Charlotte pediu que a esperássemos em frente ao bar enquanto ia buscar o carro. O êxtase era total. Passa um carrinho todo fodido e pára um pouco a nossa frente. Continuamos esperando. Segundos após, uma frenética Charlotte desce daquilo que mais se convém chamar apenas de meio de transporte e começa a gesticular nos chamando pra entrar.
Não tinha a menor condição de a gente ir pra Paris naquilo. O carro era um FIAT menor do que o minúsculo e desprezível FIAT 147. O motor, como no Fusca, ficava na traseira e na mala mal cabia a mochila do Jorge. Aliás, no carro mal cabia o Jorge, que devia pesar uns 140 kg. Mas aquela era a nossa única chance. Entramos eu e Sérgio atrás e deixamos o momo do Jorge ir na frente. Combinei com o Sérgio que a cada parada iríamos trocar de posição, pois quem se senteva atrás do argentino ficava todo espremido. E assim fomos.
O carro era horrível. Barulhento, apertado, velho pra caralho, o motor esquentava tanto as nossas costas que parecia que iria cozinhar os rins da gente. Pior ainda era que o desgraçado não passava de 80, o que aliado a nossa pouca intimidade com o percurso e ao fato de o tanque só pegar 20 litros de combustível, o que nos obrigava a parar a cada 100 metros, fez com que uma viagen de no máximo cinco horas durasse nove. Isso sem falar no Sérgio, que com 42 anos na altura, pedia o tempo todo pra garota dar uma encostadinha e ficava fazendo alongamentos na beira da pista. Logo que cruzamos a fronteira tivemos o primeiro indício de que aquela viagem ficaria marcada na vida de todos nós. O motor esquentava muito e a solução que encontramos pro problema foi levantar a tampa traseira e, assim, permitir que o pobre diabo "respirasse". Quando faltavam ainda umas três ou quatro horas para que chegássemos, a Charlotte pediu pra alguém dirigir, pois ela estava exausta. Como dos três eu era o único que podia, já que tanto o Sérgio quanto o Jorge eram emigrantes clandestinos, passei para o volante. Percebendo que a Charlotte havia apagado no banco de trás, resolvi pisar um pouco mais forte no acelerador. Consegui botar 110 km/h na descida e com o bichinho gritando. O ponteirinho batia no pininho do velocímetro. O Jorge falava pra mim: "Cuidate, hombre. El cochesito no resiste. Es mucho gas, Fabiano. Mucho gas.". Mandei ele ficar quieto e continuei tocando o pau. Chegamos, enfim, à Cidade Luz e tão logo pegamos o viaduto que nos levava ao centro, o motor estourou. Era fumaça pra tudo quanto era lado. Principalmente no lado de dentro do carro. Não via nada. O Jorge gritava, o Sérgio evocava umas entidades de Umbanda e a Charlotte dizia um monte de coisas que eu não entendia, pois falva em húngaro. Com muito custo e após inúmeras buzinadas consegui levar o carro até um posto. De lá fui com o Sérgio até a Gare de Lyon, que é a Central do Brasil deles, enquanto o Jorge e a Charlotte cuidavam do carro. Minha intenção era ligar pra um casal de portugueses amigos meus que moram nos subúrbios da cidade. Quando retornarmos ao posto, nos deparamos com uma cena ímpar. Um bando de frentistas, todos com cara de árabes, rodeavam o carro e ficavam admirando a Charlotte deitada no chão, consertando o motor. Enquanto isso, o obeso do Jorge se limitava a passar as ferramentas que ela pedia. Uma vergonha para a raça masculina.

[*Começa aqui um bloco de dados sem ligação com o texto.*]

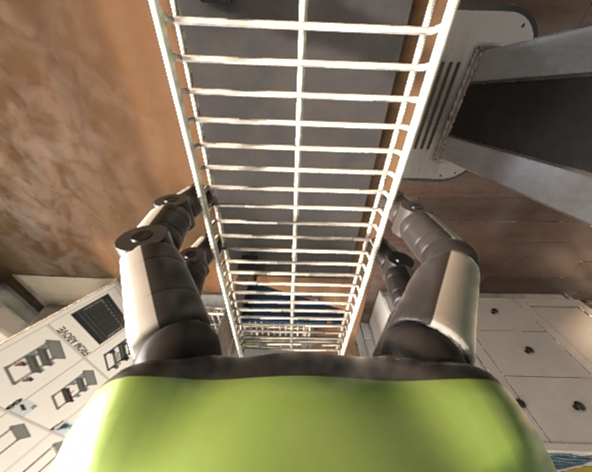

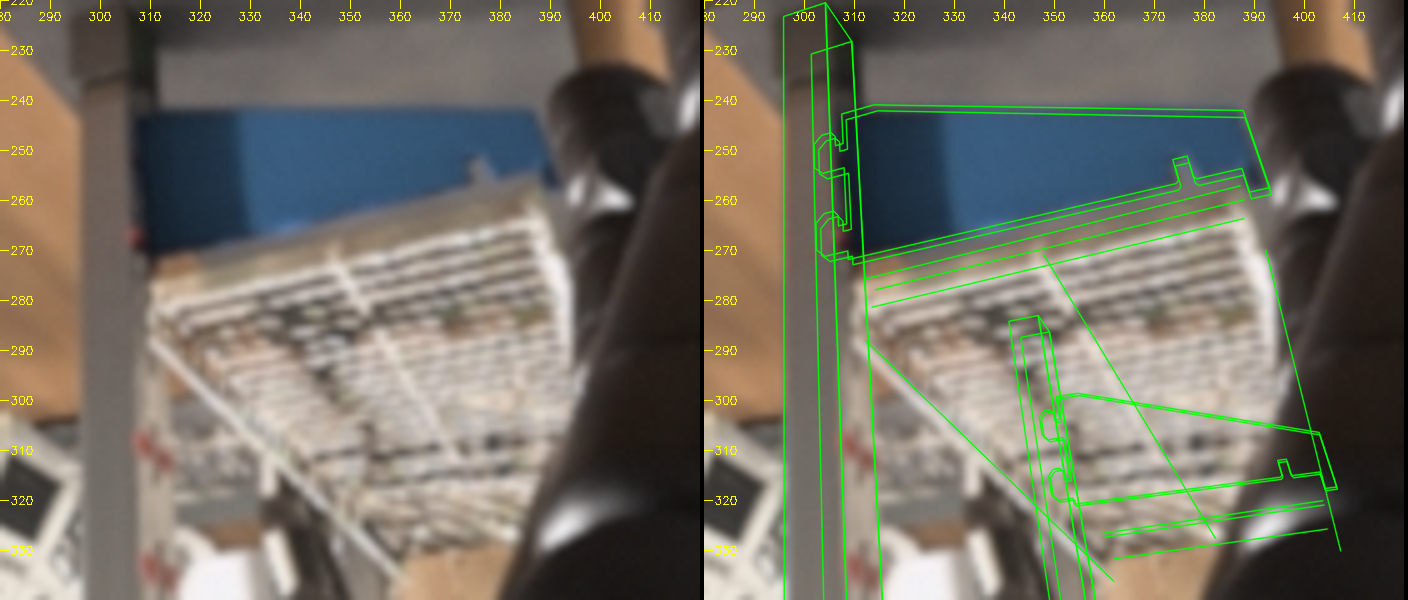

Quando o Manel chegou não podia acreditar que tínhamos ido de Freiburg a Paris numa merda daquela. Fomos pra casa dele, tomamos um banho, comemos, bebemos umas cervejas e partimos pra Champs Elysées, onde se concentrava mó galerão pra acompanhar os jogos. No metrô, conhecemos três gerações de uma família de sergipanos que há muito está fora. Eram a avó, a mãe e uma filha que era um espetáculo. Moreninha, olhos verdes, um rosto de miss e um corpo de dançarina de axé. Vestia-se com um shortinho todo enfiadinho verde e um top amarelo que deixava à mostra as marquinhas do biquini. A cereja do bolo era o sotaque franco-paraibinha que ela tinha adquirido por viver há mais de 15 anos na França, sendo que, na época, ela devia ter uns 18 ou 19 aninhos. Ela contou que saiu do Brasil ainda antes de completar um ano de idade e viveu em uma série de outros países até ir pra lá. O pai da gostosa era diplomata e por isso viajavam tanto. Ela só não estava morando em Ruanda com a família porque tinha acabado de entrar pra faculdade. Sendo assim, ficamos coleguinhas rapidamente e decidimos assistir ao jogo juntos.

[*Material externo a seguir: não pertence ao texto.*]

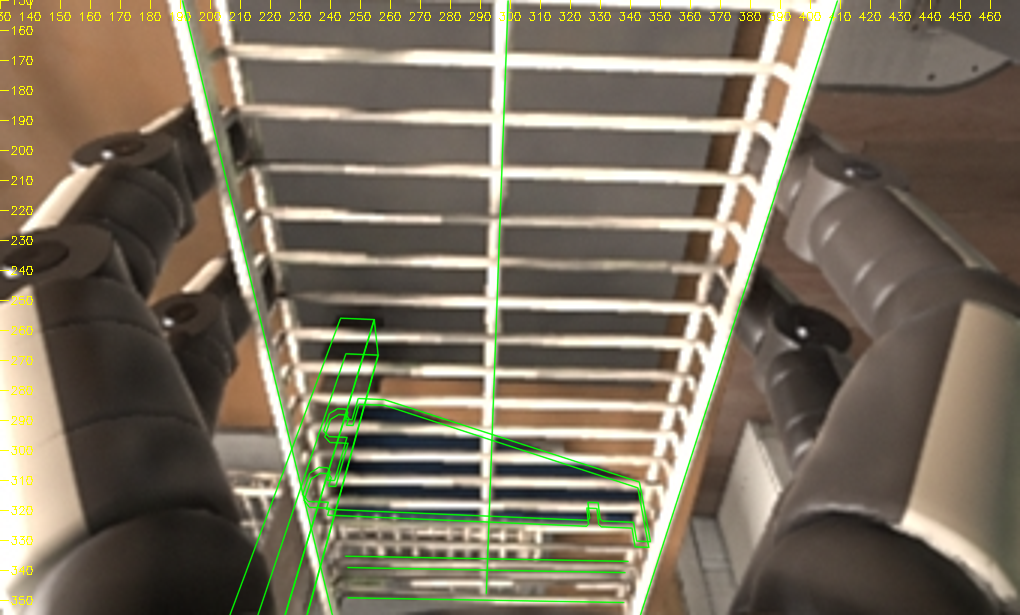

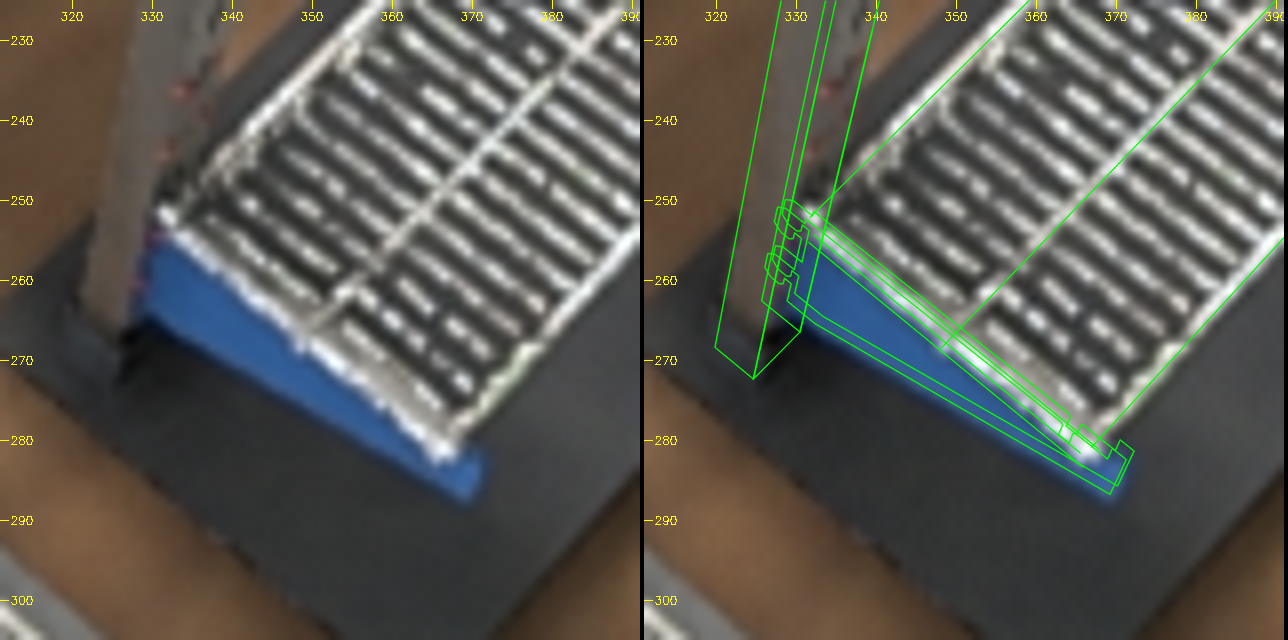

Bom, não preciso dizer que o jogo foi uma merda pra nós e que a francesada sacaneou a gente pra caralho, né? E ainda tive que ficar aturando o Carlos, primo do Manel, e um bando de africanos loucos fumando haxixe na nossa frente. Nem o terceiro gol eu vi. Já estava longe, curtindo com a minha franco-paraíba. Azar no jogo...
A volta pra casa foi ainda mais problemática. A Charlotte não me deixou pegar no carro de novo e se perdeu na saída de Paris, levando a gente quase que pra dentro da EuroDisney. Percebi logo que vi o Mickey que estávamos na direção errada. Resultado: a volta durou longas 11 horas. Au revoir.